Björk without glitchy electronics and crunching beats took some getting used to at first, but this set proved a mesmerising evening

Björk’s return to the London stage for the first time in three years coincided with her Somerset House exhibition, Björk Digital, which enables fans to interact with the Icelandic singer in videos using 360-degree virtual reality headsets.

For an artist who has always embraced technology, an orchestral Royal Albert Hall performance might have seemed like a surprisingly safe comeback.

Being Björk, though, she made her musical makeover spectacular — a mesmerising evening of soul-baring songs and outlandish outfits.
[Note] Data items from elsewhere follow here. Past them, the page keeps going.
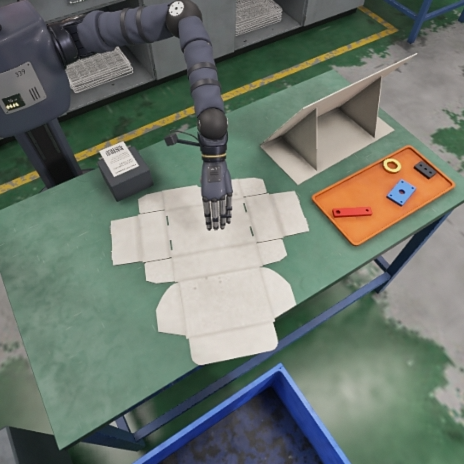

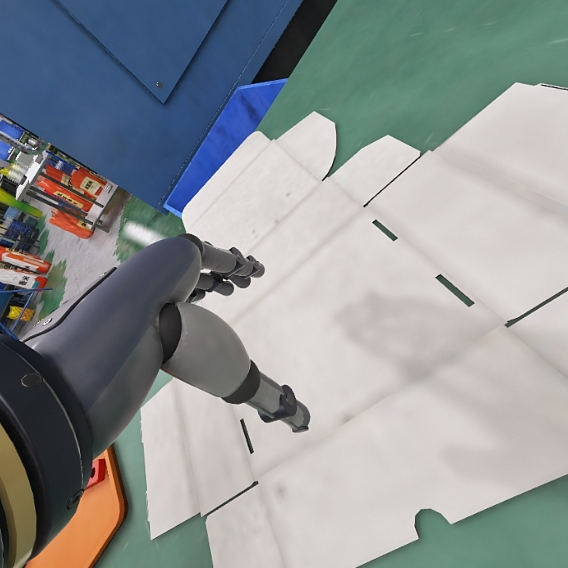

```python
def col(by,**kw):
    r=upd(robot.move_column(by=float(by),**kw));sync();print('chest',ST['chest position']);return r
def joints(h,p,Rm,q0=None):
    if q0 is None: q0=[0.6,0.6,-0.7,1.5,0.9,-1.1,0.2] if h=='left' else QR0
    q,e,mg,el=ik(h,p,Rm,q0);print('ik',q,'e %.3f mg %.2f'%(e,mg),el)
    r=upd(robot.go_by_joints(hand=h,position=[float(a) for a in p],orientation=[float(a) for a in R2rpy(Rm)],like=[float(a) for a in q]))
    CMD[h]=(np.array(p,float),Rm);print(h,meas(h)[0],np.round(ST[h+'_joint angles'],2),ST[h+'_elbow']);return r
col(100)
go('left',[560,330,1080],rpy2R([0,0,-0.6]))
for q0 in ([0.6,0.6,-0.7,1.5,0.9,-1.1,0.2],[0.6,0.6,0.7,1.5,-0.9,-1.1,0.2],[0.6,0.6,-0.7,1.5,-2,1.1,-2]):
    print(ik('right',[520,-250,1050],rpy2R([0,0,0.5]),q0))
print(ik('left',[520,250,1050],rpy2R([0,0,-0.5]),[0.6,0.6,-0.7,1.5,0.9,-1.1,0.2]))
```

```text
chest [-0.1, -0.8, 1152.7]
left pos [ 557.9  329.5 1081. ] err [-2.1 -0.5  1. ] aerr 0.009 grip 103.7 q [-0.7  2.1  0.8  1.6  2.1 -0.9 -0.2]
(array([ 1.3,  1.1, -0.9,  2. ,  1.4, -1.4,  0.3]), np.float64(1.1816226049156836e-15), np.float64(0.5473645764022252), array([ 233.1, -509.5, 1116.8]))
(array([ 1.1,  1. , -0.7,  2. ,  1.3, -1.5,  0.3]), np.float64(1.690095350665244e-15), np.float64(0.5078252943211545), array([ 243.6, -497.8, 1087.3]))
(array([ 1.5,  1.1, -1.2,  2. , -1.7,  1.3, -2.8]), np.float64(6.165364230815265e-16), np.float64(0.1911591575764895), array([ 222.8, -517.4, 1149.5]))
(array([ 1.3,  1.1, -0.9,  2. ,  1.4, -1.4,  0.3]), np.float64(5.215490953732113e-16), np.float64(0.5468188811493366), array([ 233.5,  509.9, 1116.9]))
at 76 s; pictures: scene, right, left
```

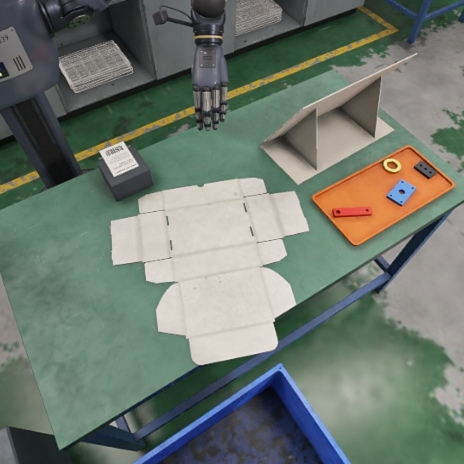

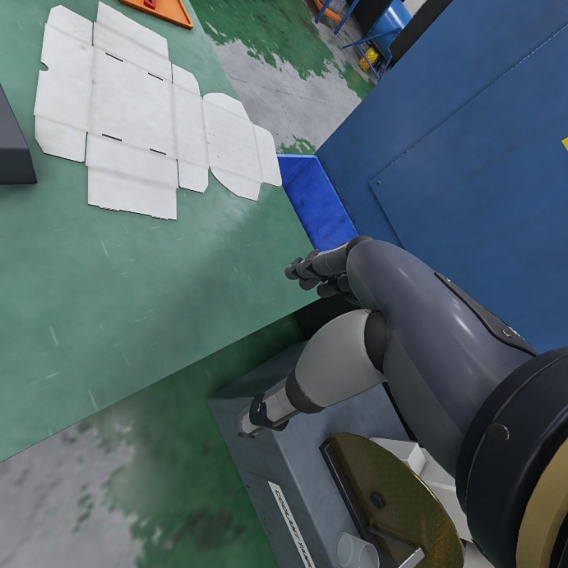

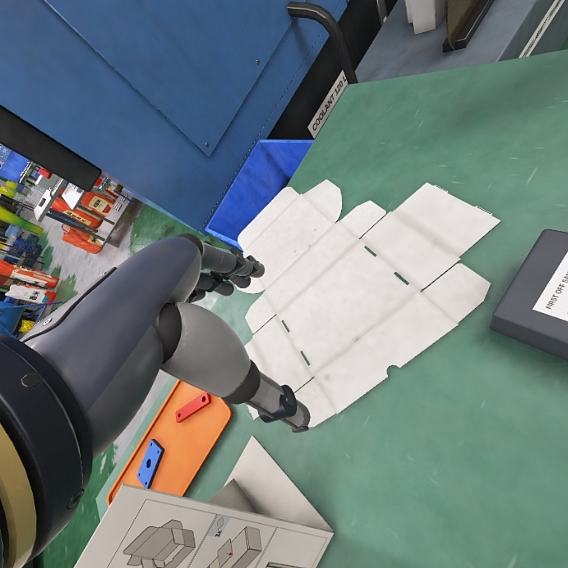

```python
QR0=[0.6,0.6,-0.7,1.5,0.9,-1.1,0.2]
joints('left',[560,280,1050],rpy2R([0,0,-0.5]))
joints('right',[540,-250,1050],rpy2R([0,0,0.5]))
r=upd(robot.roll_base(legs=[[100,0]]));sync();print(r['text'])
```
Performing in a winged dress and glowing headpiece by James Merry, she revisited last year’s heart-rending Vulnicura album, which chronicled her break-up with artist Matthew Barney.

While the absence of its glitchy electronics and crunching beats took some getting used to at first, the Aurora Orchestra made her anguish majestic on Stonemilker.

History Of Touches was unbearably sad and, by the end, Björk sounded almost broken.

For all the Nordic despair, though, this was a big, bold and at times witty show from a singer whose dramatic, swooping vocal had found a perfect home at this venue beside the surging strings.

The humour was more evident following the interval, when Björk appeared in an illuminated fibre-optic dress by Icelandic designer Hildur Yeoman.

Not many singers could get away with performing I’ve Seen It All, from the film Dancer In The Dark, while resembling a jellyfish drifting across a stage.

There were great roars of approval as Björk extended the orchestral collaboration to her back catalogue. As well as a magnificent Joga, Pagan Poetry combined rawness with a stirring arrangement and the lovely Anchor Song was set to shivering strings.

Encouraging the audience to dance for the finale of Pluto, Björk transformed its juddering techno into an orchestral assault led by her fearsome vocal. Even without the latest technology, Björk remains a true original.